Screen Time and Insulin Resistance in Children


The health effects of sedentary behavior, such as screen time, include adiposity & T2DM risk in adults. How does screen time affect children?

Young children who report more than 3 hours of daily screen time are at risk for markers for type 2 diabetes mellitus (T2DM), particularly insulin resistance, and for obesity, according to a new study.

“Our findings suggest that reducing screen time may be beneficial in reducing T2D risk factors, in both boys and girls and in different ethnic groups from an early age,” said the authors, led by Dr. Claire M. Nightingale, Population Health Research Institute, St. George’s, University of London.

Recommendations from the American Academy of Pediatrics (AAP) previously suggested that children should limit daily screen time to less than 2 hours. More recently, the AAP did not propose a time limit and instead suggested that limits should be placed on hours per day of media use, which is “a more pragmatic interpretation given the pervasive use of electronic devices,” the authors noted.
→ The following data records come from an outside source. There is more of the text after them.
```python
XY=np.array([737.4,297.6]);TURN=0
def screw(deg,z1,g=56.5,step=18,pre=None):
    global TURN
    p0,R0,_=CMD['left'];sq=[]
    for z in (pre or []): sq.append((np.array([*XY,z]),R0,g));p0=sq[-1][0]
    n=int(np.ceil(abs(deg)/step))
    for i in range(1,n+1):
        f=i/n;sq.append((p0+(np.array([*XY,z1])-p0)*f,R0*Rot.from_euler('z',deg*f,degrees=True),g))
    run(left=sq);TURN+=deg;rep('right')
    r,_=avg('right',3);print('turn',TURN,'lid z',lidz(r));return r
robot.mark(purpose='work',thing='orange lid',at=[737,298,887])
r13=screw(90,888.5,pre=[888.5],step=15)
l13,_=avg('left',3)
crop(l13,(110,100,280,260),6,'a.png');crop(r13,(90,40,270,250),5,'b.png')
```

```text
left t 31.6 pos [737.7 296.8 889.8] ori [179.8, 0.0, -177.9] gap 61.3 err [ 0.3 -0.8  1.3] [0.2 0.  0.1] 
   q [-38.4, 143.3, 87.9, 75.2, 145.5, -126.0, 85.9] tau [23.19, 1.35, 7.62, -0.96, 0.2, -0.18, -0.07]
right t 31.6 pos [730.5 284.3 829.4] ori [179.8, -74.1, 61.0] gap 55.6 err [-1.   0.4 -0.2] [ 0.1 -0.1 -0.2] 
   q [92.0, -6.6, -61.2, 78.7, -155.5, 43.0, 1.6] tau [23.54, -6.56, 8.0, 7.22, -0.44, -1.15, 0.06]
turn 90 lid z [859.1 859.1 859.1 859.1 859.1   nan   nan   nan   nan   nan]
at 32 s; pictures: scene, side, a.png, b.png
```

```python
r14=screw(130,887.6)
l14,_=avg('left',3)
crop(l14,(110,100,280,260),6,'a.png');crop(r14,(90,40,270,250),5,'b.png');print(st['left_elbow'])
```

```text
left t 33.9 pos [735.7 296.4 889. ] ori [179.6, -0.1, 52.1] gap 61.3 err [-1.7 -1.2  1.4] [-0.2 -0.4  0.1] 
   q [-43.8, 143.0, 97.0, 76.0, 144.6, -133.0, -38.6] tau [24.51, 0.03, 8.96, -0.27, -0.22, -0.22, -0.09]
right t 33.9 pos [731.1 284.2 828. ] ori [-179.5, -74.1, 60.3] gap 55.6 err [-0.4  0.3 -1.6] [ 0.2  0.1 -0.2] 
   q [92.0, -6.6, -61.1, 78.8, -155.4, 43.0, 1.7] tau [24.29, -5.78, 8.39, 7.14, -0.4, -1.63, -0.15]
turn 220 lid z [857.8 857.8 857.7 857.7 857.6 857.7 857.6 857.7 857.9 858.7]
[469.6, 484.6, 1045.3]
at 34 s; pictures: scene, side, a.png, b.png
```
The health effects of activities that encourage sedentary behavior, such as time spent watching television and using computers or games consoles-together referred to as screen time-have been prospectively associated with adiposity and T2DM risk in adults.

Nightingale and colleagues1 conducted The Child Heart and Health Study in England, a cross-sectional survey of heart health among 4495 children aged 9 to 10 years who attended 200 primary schools. The children had fasting cardiometabolic risk marker assessments and anthropometry measurements, and they reported daily screen time. Physical activity was measured in a subset of 2031 children.

Overall, 4% of children reported no screen time, 37% reported an hour or less of daily screen time, 28% reported between 1 and 2 hours of screen time a day, 13% said they had between 2 and 3 hours of screen time a day, and 18% reported more than 3 hours a day.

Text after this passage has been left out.